Итак, в зрительном зале воздушная тревога, вой сирен. Многоканальный окружающий стереозвук, как в кинотеатре, — ноу-хау хореографа и единственное, что он позволил себе добавить к партитуре Прокофьева. Впечатление, что ты находишься в кинозале, усиливается, когда на возникшем экране показывают кинохронику о том, как надо вести себя во время воздушного налета, и затем бегут титры: “New Adventures” представляет: “Золушка” Мэтью Боурна.
Лондонское светопреставление, которое Анна Ахматова назвала “двадцать четвертой драмой Шекспира”, подано в спектакле крупно, во всей красе и документальной достоверности: рвущиеся снаряды, рушащиеся, горящие здания, лозунги тех лет: “Прорвемся, господи! “и угрозы Черчилля: “Мы им покажем!”. На этом трагическом, а подчас и комическом (спектакль переполнен тонким английским юмором) фоне и происходит встреча летчика-героя Гарри и Золушки — затюканного, очкастого “синего чулка”, — превращающейся на вечеринке в “Кафе де Пари” в роскошную кинодиву военных лет
Балеты Боурна напоминают немые фильмы, и их часто упрекают в отсутствии изысканной хореографии. “Золушка” также стилизована под эстетику послевоенного кино. Тяга к кинематографичности симптоматична — Боурн с юности слывет киноманом. При непременном использовании современной хореографической лексики в своих сочинениях для постановщика все же более важна режиссерская составляющая. Свою хореографическую декларацию Боурн провозгласил в 1987 году, назвав созданную им первую компанию “Adventures in Motion Pictures” — “Приключения в движущихся картинках” (сейчас труппа называется “New Adventures”). Здесь, по сути, оказались выражены художественные принципы хореографа. “Пьесой без слов” можно назвать и эту постановку — получаешь впечатление как от полноценной драмы или кинофильма.
Быстро, как в киноленте, мелькают эпизоды с отлично разработанными Боурном жанровыми сценками, куда Гарри попадает в поисках потерянной во время бомбежки возлюбленной.

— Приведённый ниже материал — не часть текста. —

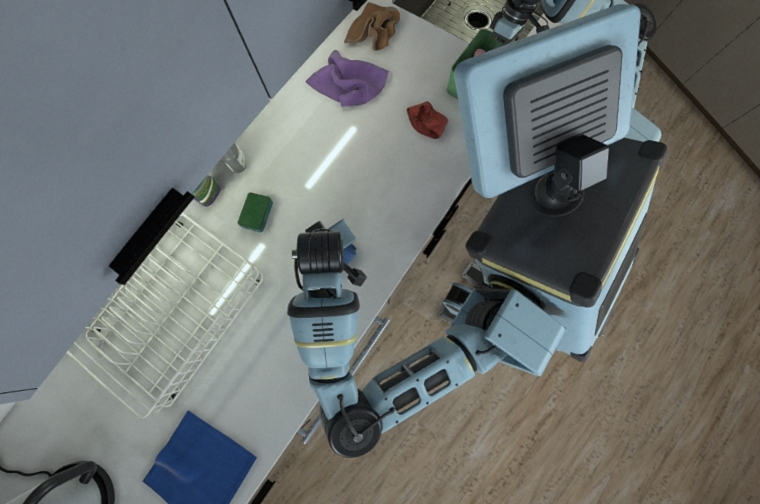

Или в финале — на вокзале Паддингтон, с которого влюбленная парочка отправляется в свадебное путешествие. Да и заканчивается всё как в сладких послевоенных музыкальных фильмах: полным хеппи-эндом с пением и танцами.
Несмотря на стилизацию под послевоенное кино, истории в пересказах Боурна выходят суперсовременными: вместо кареты из тыквы в этой балетной сказке для взрослых появляется крутой белый мотоцикл с коляской, фея-крестная стала похожим на кинозвезду юношей-ангелом, который в балете и становится главным героем (партию исполнил ветеран боурновской труппы Кристофер Марни). А у ябед-сестер появились братья, которые понадобились хореографу, чтобы ввести в балет “голубую тему”: один из них не без успеха пытается снять солдатика и таким образом отбивает жениха у сестрицы. Причем английский юмор у Боурна нарочито соседствует с пародийными сценами, взятыми напрокат из триллеров: кровожадная мачеха пытается, пользуясь неразберихой, во время бомбежки пристрелить надоевшего ей супруга в инвалидной коляске — отца Золушки, а затем придушить и саму падчерицу.
“Музыкой мировых катастроф” называют партитуру Прокофьева к этому балету, написанному композитором как раз во время войны. И Боурн очень верно почувствовал ее дух, поведав о трагичнейших для английской столицы событиях Второй мировой. Страшная тема неумолимого времени, звучащая в музыке, находит воплощение и у хореографа, когда Биг-Бен безжалостно бьет полночь, и начинается авианалет. “Время — это всё, что приходит внезапно и так же внезапно исчезает, а мир танцует с таким чувством, будто завтра не наступит никогда”, — говорит художник о своем спектакле.